Evocando el mismo personaje, en la cultura han convivido las dos caras opuestas de la moneda. Por un lado está el Ulises latino que Dante, el teólogo, visita en su infierno cristiano: la cara común a nuestro tiempo, el arquetipo del explorador, de aquel que quiere ir más allá de todo límite. El ingenioso hombre que va a la guerra. El ambicioso. El individuo eternamente insatisfecho.
Por otro lado está el Odiseo homérico, aquel que no quería dejar su casa para ir a la guerra y que al final lo hizo por lealtad. Aquel repetidamente catalogado como el más desgraciado de los hombres. El que aparece en la Odisea por primera vez llorando entre las rocas, atrapado durante siete años en la isla de Calypso que lo tienta con la inmortalidad y la eterna juventud: esas cosas que muchos desean. Odiseo es el que rechaza ser otra cosa distinta a un mortal, aquel que afirma la vida y acepta su destino con orgullo, echándose a la mar para volver a casa.
No es pues esencialmente el de los viajes de conocimiento y placeres de Kavafis.
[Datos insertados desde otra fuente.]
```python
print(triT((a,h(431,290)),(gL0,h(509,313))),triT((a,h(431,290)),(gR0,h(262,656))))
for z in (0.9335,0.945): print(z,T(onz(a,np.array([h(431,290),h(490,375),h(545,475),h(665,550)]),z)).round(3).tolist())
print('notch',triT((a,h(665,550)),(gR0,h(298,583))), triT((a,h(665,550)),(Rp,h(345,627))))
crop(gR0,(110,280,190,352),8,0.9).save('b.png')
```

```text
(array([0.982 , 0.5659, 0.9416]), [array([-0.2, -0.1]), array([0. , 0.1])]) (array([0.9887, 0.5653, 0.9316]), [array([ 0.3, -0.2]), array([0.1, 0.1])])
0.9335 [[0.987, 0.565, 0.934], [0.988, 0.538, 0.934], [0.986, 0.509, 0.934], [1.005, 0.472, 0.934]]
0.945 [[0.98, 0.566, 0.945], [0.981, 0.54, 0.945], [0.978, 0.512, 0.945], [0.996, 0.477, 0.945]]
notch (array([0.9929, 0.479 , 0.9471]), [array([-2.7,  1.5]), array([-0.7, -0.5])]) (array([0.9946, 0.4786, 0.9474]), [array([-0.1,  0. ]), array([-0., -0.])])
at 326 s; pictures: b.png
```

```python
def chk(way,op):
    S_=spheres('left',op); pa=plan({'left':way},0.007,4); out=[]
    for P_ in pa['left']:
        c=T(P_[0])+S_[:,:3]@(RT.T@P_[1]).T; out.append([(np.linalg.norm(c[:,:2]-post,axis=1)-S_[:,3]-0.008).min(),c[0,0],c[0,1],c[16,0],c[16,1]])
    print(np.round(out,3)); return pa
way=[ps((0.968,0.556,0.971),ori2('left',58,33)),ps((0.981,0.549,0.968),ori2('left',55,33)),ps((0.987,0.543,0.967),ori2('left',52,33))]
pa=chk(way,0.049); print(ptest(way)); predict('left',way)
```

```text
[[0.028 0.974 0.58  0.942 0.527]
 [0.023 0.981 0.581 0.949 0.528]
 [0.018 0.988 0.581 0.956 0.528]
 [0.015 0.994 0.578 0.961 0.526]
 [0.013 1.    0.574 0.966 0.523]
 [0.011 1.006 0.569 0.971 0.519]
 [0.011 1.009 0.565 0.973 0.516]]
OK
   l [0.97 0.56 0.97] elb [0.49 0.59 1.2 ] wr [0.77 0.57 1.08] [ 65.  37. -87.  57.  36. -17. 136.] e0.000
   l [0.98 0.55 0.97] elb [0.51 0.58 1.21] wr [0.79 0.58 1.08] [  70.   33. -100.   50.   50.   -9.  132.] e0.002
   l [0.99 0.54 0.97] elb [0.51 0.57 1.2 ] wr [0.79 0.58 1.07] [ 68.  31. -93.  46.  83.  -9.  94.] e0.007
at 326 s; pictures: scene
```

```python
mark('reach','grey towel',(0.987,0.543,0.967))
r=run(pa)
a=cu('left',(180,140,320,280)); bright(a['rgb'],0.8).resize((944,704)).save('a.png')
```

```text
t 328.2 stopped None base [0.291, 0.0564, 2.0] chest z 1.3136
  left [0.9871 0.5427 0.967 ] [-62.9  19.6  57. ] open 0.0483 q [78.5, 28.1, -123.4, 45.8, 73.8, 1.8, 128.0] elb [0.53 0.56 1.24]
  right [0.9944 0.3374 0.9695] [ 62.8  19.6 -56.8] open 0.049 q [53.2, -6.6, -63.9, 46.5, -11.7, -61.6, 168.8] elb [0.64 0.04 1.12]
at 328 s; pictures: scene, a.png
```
No es ni el hedonista ni el turista ni el ex-pat. Es el que da la vida por los suyos porque solo junto a los suyos la vida vale la pena. Ese es el héroe, el otro es un pirata. ¿Acaso Penélope es más hermosa?, pregunta la celosa oceánide. Es innegable, Calypso, que eres incomparable en estatura y belleza, pues eres una diosa. Nada más dice el prudente y la seduce para que no lo mate. Pero la respuesta es clara: no se trata de la belleza. Compartimos el destino mortal. Yo la escojo como escojo esta vida que no escogí: la amo y ella me ama de vuelta. Un trovador cubano, Silvio Rodríguez, evoca en Pequeña serenata diurna el canto de este Odiseo al cumplir su último trabajo del remo y volver a Ítaca para envejecer y encontrar en paz la muerte, según decretaron los dioses: “Vivo en un país libre, cual solamente puede ser libre en esta tierra, en este instante…”.
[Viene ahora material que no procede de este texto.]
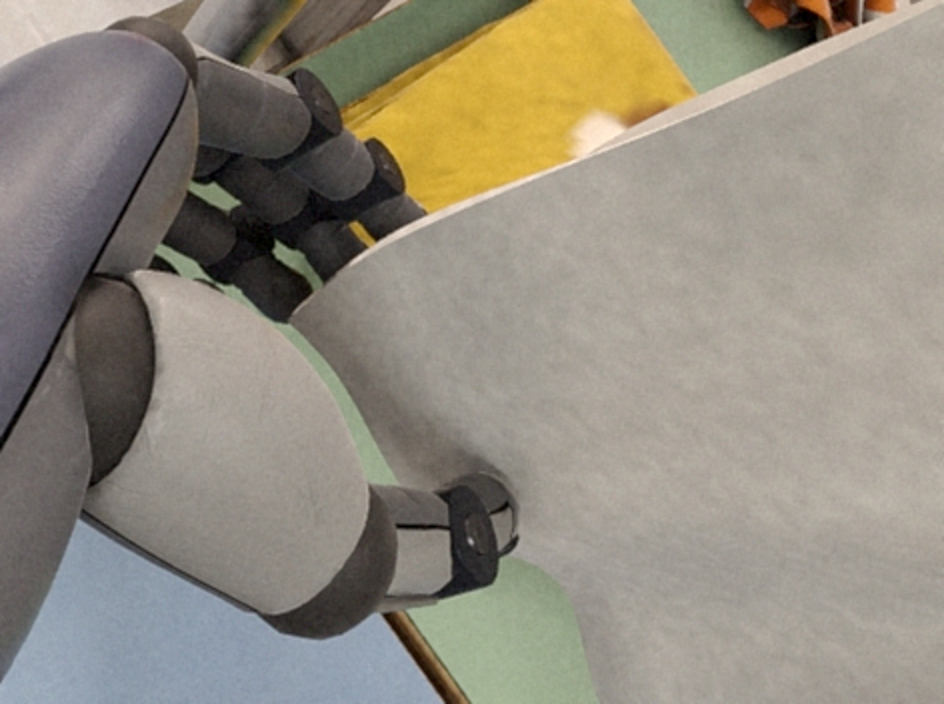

Las Ítacas seguirán significándose entre sí. Chocando. Ocultándose y revelándose las unas en las otras. De acuerdo a la intención, aparece una u otra cara. Eso, en especial, para Tomás y para mí que la vimos desvanecerse tras la lluvia y sumamos imágenes de océano y tormenta al testimonio de Stefanos y al reciclaje incesante de los mitos.
La Ítaca concreta, no obstante, tiene un significado sencillo. Es el mismo que tenía para el personaje de Homero. Se trata de un significado que solo es alcanzable para algunos de sus habitantes, para los Odiseos y los Stefanos, para aquellos que la llaman casa: se trata del lugar por el que se daría la vida, pues está hecho de las gentes amadas.